The Commons represented to the king that the clergy possessed a third of the lands in the
realm, that they contributed nothing to the public burdens, and that their riches
disqualified them from the due performance of their sacred functions. Archbishop Arundel
was by the king's side when the petition was presented by the Speaker of the house, Sir
John Cheney. He was not the man to stand silent when such an accusation was preferred
against his order. True it was, said the archbishop, that the clergy did not go in person
to the wars, but it was not less true that they always sent their vassals and tenants to
the field, and in such numbers, and furnished with such equipments, as corresponded to the
size of their estates; and further, the archbishop maintained that as regarded the taunt
that the clerics were but drones, who lived idly at home while their countrymen were
serving abroad, the Speaker had done them injustice. If they donned the surplice or betook
them to their breviary, when their lay brethren buckled on the coat of mail, and grasped
rapier or cross-bow, it was not because they were chary of their blood, or enamoured of
ease, but because they wished to give their days and nights to prayer for theft country's
welfare, and especially for the success of its arms.
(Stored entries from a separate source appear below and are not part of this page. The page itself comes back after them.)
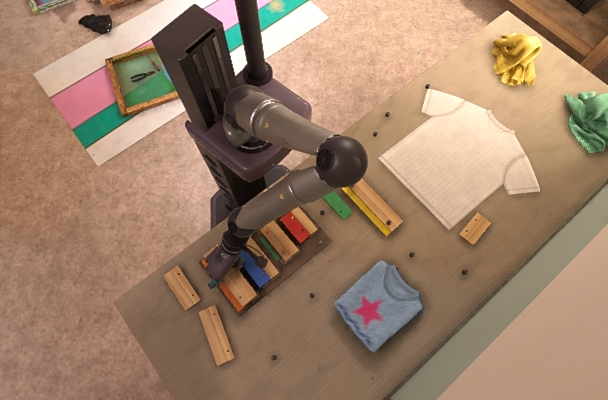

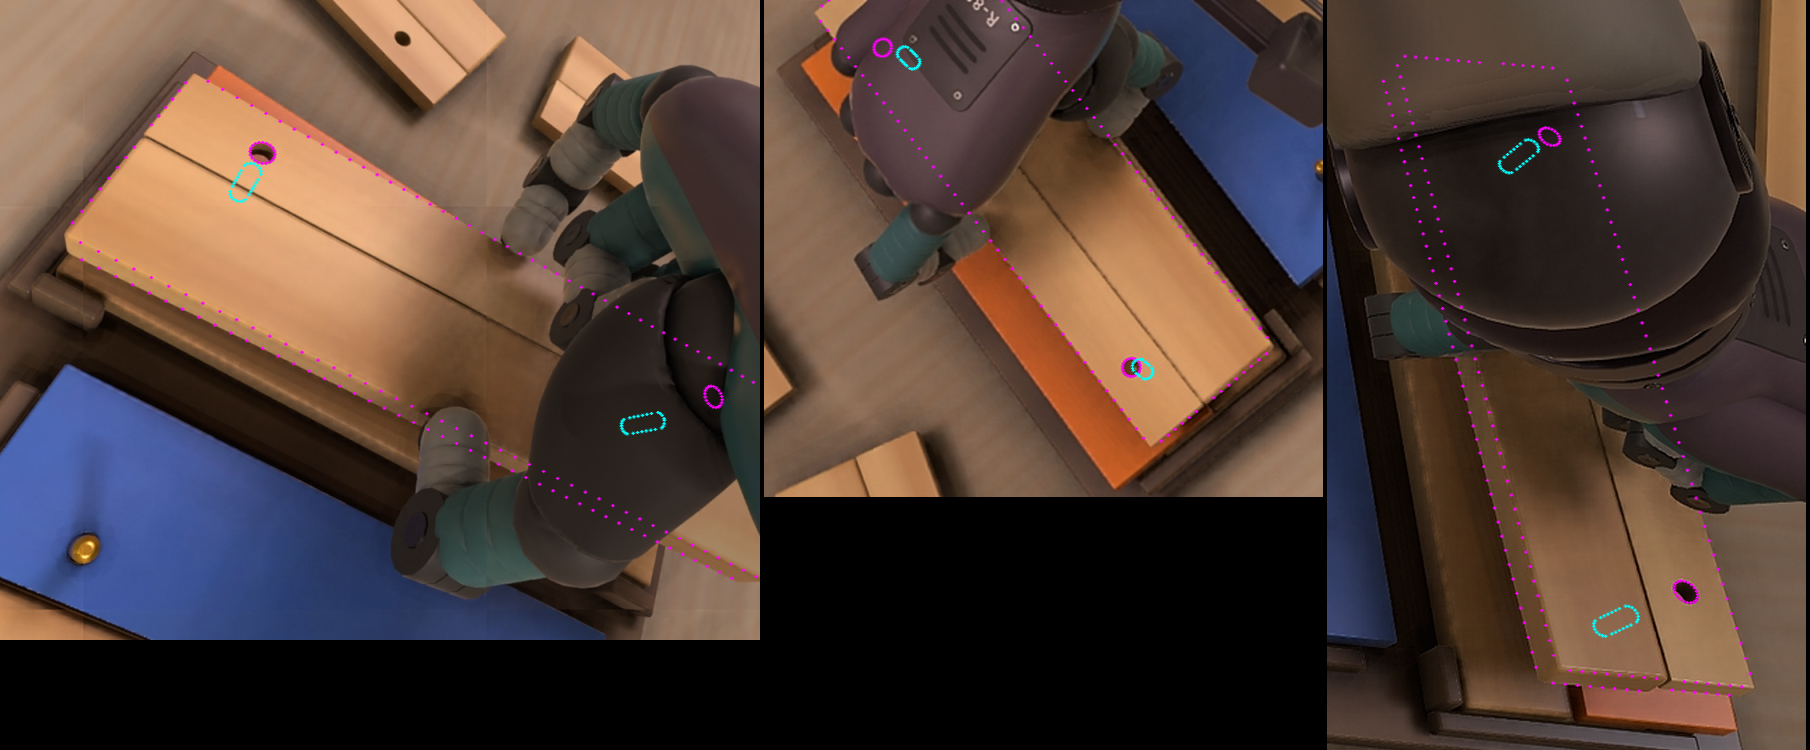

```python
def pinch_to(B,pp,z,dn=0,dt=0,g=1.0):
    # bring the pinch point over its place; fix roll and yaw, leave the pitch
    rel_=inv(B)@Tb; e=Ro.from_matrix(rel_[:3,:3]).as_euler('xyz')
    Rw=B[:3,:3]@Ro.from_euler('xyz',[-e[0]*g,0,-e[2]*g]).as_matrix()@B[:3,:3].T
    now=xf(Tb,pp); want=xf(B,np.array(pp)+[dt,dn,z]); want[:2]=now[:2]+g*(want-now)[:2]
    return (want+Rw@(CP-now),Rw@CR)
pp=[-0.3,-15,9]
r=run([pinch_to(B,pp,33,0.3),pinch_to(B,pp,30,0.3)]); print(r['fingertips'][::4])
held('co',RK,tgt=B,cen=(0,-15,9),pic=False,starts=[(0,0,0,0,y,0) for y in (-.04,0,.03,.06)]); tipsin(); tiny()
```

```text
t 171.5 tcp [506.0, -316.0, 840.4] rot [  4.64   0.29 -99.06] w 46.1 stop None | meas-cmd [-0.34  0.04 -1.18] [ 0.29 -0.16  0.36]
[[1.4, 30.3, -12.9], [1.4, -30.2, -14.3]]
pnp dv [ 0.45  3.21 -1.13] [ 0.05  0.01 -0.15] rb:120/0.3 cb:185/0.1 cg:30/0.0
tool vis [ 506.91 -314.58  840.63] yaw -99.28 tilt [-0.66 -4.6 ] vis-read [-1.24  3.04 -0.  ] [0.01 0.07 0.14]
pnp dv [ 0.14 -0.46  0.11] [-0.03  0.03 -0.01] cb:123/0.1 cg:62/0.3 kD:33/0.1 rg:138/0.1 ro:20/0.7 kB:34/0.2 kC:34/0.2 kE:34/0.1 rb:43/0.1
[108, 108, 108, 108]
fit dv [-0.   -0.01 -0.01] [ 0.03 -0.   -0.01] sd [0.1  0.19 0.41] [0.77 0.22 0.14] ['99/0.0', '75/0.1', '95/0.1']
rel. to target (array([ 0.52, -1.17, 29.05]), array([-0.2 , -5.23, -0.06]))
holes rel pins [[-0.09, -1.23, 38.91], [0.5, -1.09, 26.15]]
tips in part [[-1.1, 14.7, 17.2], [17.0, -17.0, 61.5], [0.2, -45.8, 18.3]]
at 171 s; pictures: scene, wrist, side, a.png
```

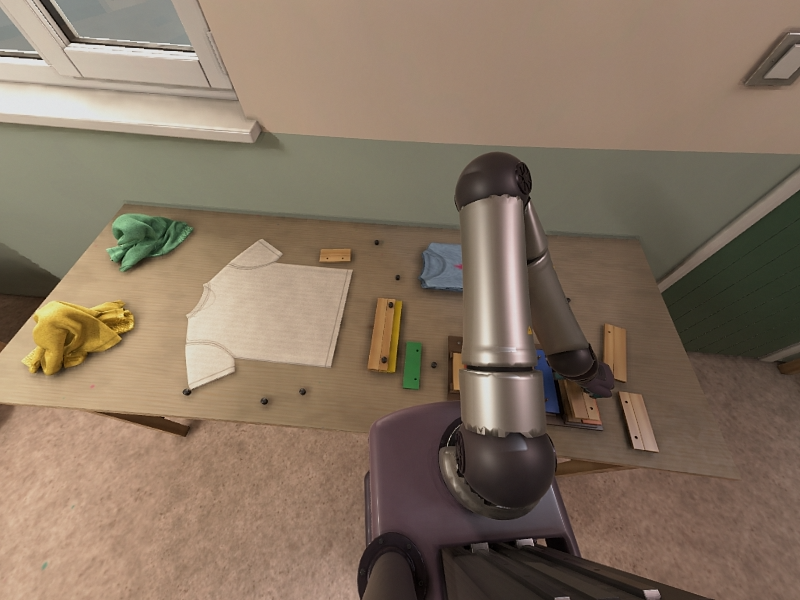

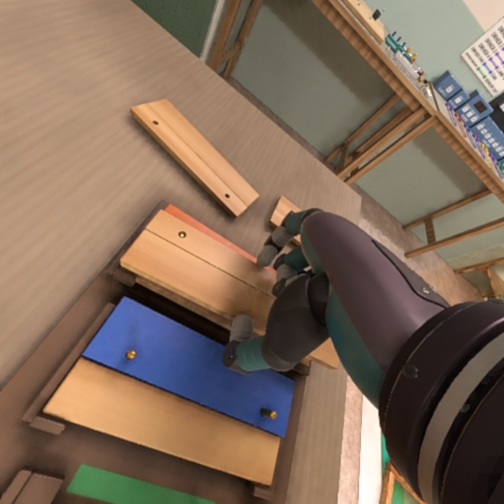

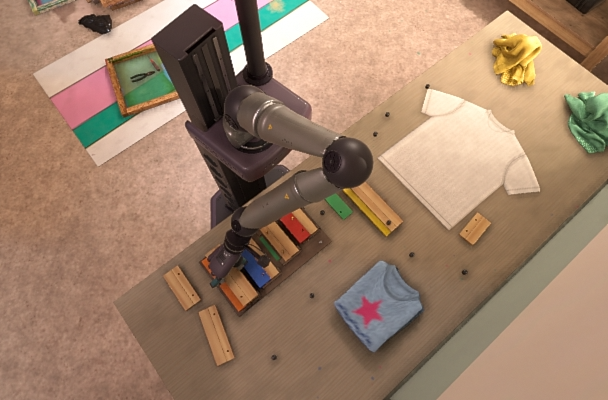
While the soldiers of England were
fighting, her priests were supplicating;[1] the latter, not less than the former, contributed to those
victories which were shedding such luster on the arms of England.
The Speaker of the Commons, smiling at the primate's enthusiasm, replied that "he
thought the prayers of the Church but a slender supply." Stung by this retort,
Arundel quickly turned on Sir John, and charged him with profaneness. "I perceive,
sir," said the prelate, "how the kingdom is likely to thrive, when the aids of
devotion, and the favor of Heaven, are thus slighted and ridiculed."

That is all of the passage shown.